A “tia” tá inteira

Rita Lee continua irreverente, mas é assim mesmo que a queremos
Por uma única vez vi cansaço em Rita Lee.
No mais, vi toda platéia curtindo um dos melhores shows dentre os apresentados em Bauru nos últimos tempos. Ela mesma fez menção à idade (63 anos), mas parece que as “coisas” não a deixaram assim tão judiada (sic de seus comentários). Aos trinta ela se achava velha, mas agora espera não deixar o palco tão cedo.
O elogio partiu da própria Rita Lee, que ficou impressionada com a estrutura e devolveu todo o carinho recebido do público presente.

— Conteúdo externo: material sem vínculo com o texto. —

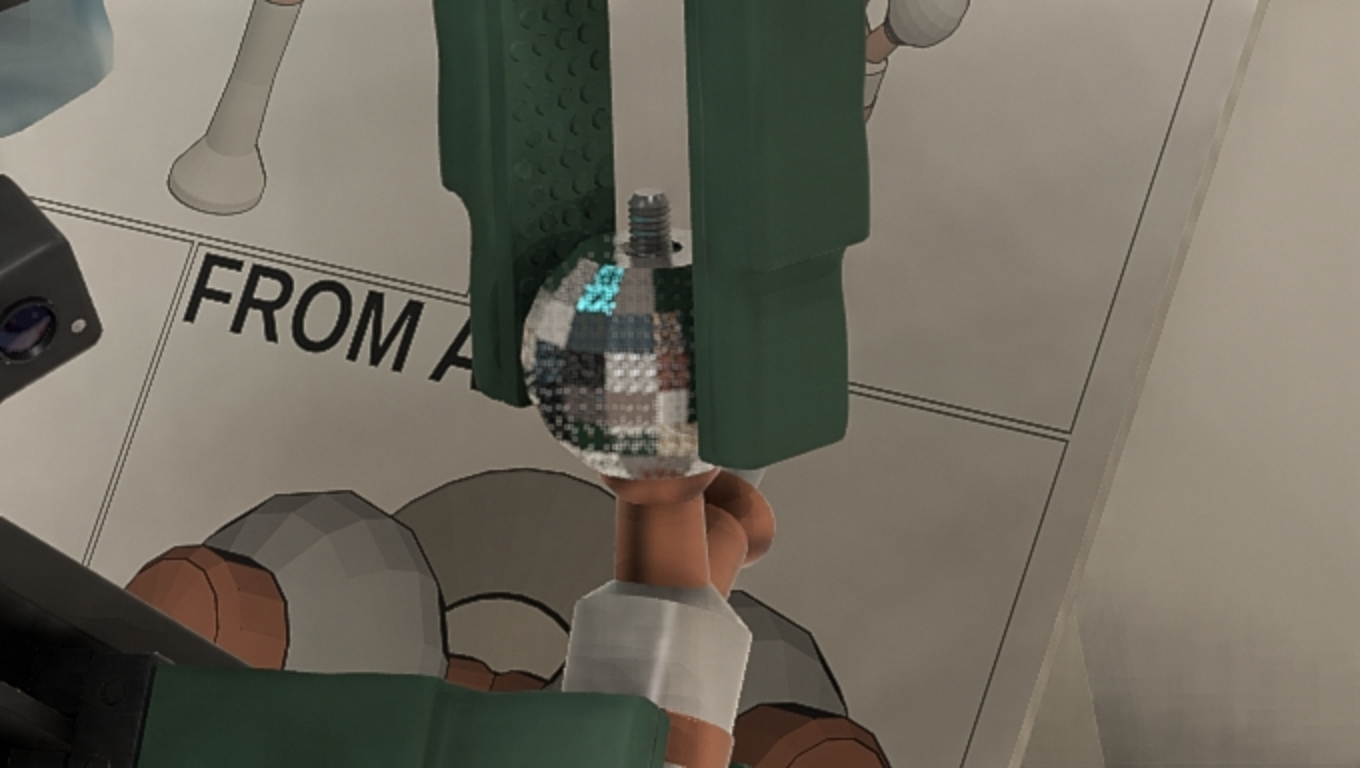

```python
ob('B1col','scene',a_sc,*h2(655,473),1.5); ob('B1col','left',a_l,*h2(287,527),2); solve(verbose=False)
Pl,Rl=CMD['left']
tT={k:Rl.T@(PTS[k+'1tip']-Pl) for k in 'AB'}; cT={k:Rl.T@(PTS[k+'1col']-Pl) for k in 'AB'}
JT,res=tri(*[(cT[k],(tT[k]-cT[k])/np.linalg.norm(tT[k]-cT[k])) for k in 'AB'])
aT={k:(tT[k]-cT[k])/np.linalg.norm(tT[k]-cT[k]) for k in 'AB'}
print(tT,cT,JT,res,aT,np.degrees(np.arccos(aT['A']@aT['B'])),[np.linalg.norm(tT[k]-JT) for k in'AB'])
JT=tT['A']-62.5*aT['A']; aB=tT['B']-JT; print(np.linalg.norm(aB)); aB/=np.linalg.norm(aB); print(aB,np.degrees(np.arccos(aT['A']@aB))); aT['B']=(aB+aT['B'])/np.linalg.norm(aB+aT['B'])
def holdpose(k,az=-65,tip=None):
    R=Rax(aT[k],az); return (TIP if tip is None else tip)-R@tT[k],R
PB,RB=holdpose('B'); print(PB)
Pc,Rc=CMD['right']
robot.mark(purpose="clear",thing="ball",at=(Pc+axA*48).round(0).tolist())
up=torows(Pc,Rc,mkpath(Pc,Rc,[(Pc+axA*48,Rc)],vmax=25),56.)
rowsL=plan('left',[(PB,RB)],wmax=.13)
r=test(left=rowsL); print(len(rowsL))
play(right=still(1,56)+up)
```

Claro que predominantemente estavam lá os jovens, o que me leva a concluir que ela fica e o tempo passa. Passam os seus fãs (presenças físicas nos shows), por muitos motivos, sem no entando deixarem de ter por ela o máximo de carinho e admiração. Até por sua irreverência.
Lee cantou tudo que queríamos ouvir e conversou abertamente com o público, declarou abertamente seu amor ao marido e companheiro de mais de 33 anos (Roberto de Carvalho) e exibiu (com a banda), um som que dificilmente ouviremos igual.
Estou com minha alma lavada, pois vi Júlio Iglesias ao vivo, na qauinta, e ontem a minha rainha do rock.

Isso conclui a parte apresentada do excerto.